Blogger Jonathan K. Cohen said...

I'm not with the Buddhists on this one. Jonathan Lear, in the book on Aristotle which you have, cites Melanie Klein's notion of epistemophilia -- that man, by his nature, desires to know, and that that desire is a basic psychological drive along with the ones for sex and death. I believe that we create meaning at every instant of our lives, and that we negotiate between its lack and its excess. The "black hole of existence" is real -- I've been there -- but even it has significance.

November 17, 2006  
Blogger Michelle said...

I don't know about being with the feeling itself as in just wallowing in the feeling that all is worthless but there is something to accepting that saddness and pain exist and that the feeling of nothing being worth doing is our desire inability to find anything that can possibly comfort us from all the pain and suffering that is. Yet we live in a world where others dismiss the pain around them by comforting themselves with addictions to alcohol, food, lovers, shopping or what have you in order to block out the stiffling pain.

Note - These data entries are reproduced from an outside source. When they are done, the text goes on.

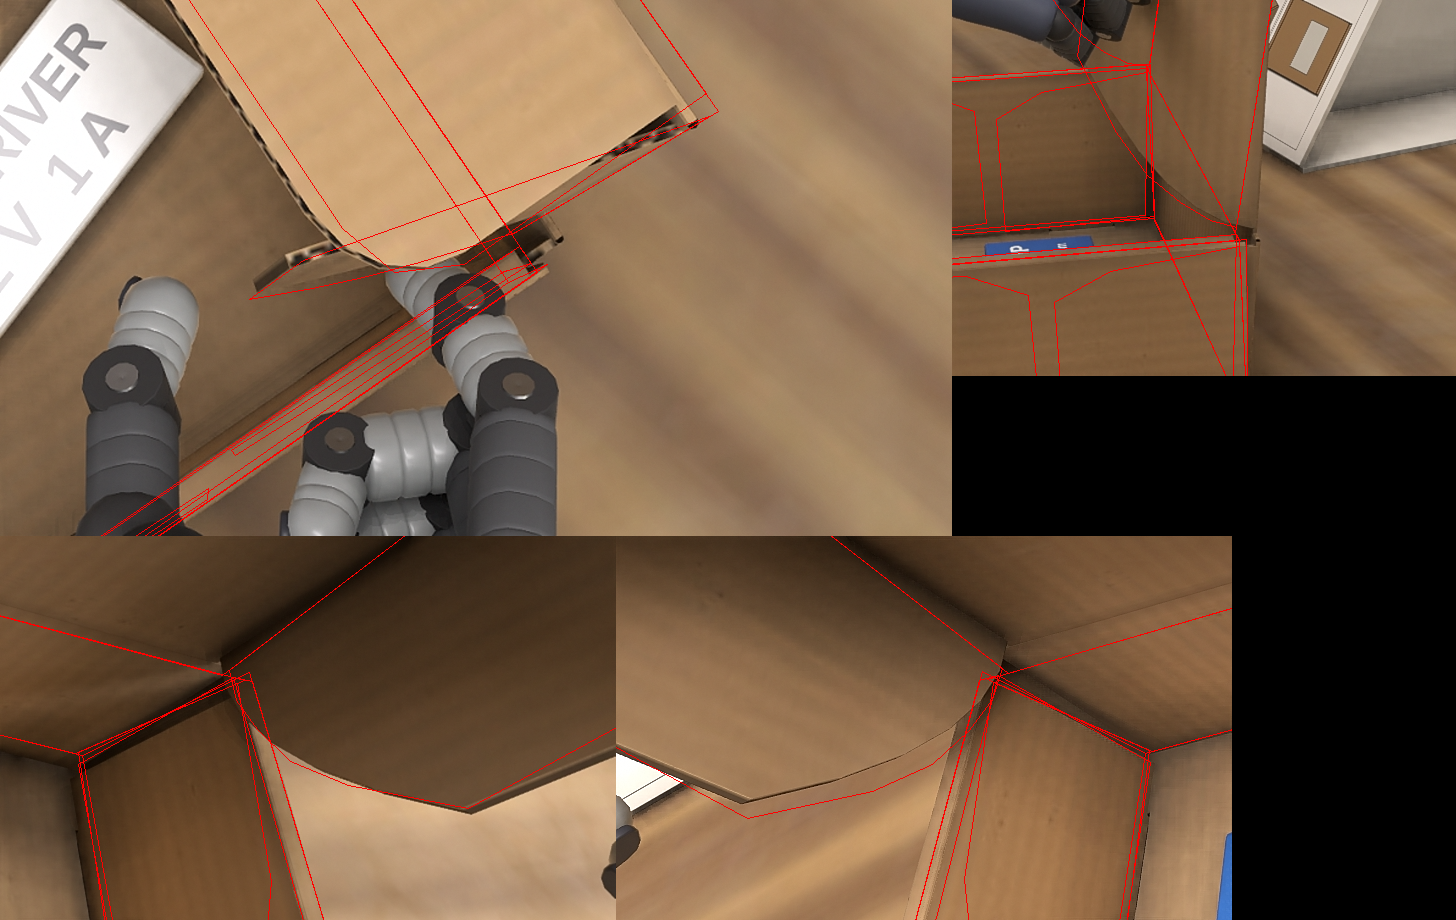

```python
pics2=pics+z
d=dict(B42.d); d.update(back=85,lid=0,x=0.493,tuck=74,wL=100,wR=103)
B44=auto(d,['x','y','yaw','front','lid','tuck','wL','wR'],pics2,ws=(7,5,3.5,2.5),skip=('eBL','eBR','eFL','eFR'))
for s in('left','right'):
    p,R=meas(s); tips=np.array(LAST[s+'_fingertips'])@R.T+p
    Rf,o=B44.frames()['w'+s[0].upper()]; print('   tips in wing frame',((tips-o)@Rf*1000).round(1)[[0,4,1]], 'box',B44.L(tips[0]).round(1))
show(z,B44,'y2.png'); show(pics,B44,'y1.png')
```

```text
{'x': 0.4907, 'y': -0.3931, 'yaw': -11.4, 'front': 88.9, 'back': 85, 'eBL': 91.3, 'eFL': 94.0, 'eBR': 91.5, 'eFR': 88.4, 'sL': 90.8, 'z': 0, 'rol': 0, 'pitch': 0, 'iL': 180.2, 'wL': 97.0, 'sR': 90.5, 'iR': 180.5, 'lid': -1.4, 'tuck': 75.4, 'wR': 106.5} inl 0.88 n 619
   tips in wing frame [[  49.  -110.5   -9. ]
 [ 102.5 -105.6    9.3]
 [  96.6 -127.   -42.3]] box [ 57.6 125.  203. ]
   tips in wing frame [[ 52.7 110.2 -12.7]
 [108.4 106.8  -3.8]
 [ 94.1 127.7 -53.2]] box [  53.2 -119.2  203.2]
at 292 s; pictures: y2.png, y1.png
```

I think it's good to be with the pain and recognize suffering is always present. It's the ability to comfort oursleves that sometimes evades us.

November 19, 2006  
Blogger Marigoldie said...

I find almost instant comfort when I separate from my feelings for a minute and see them more objectively. I pay attention to what's driving it, but it's the process of separating from it--I imagine myself floating out of my body and looking down on the scene--that helps me. I sometimes compare it to a physical ailment, like a cold, and that helps me remember that I'll come out of it. Loved this post.

November 21, 2006  
Blogger Green Whale said...

Yes, that stepping away from my own self really helps me too; that's what I meant by exploring that state of existential discomfort with a sort of innocent, childish curiosity -- the Buddhists recommend also a sense of humor, but that's for more enlightened spirits than I -- and not wallowing in it. I suppose that's what Jonathan means by the desire to know; the Buddhists and the Greeks might have more in common than we think.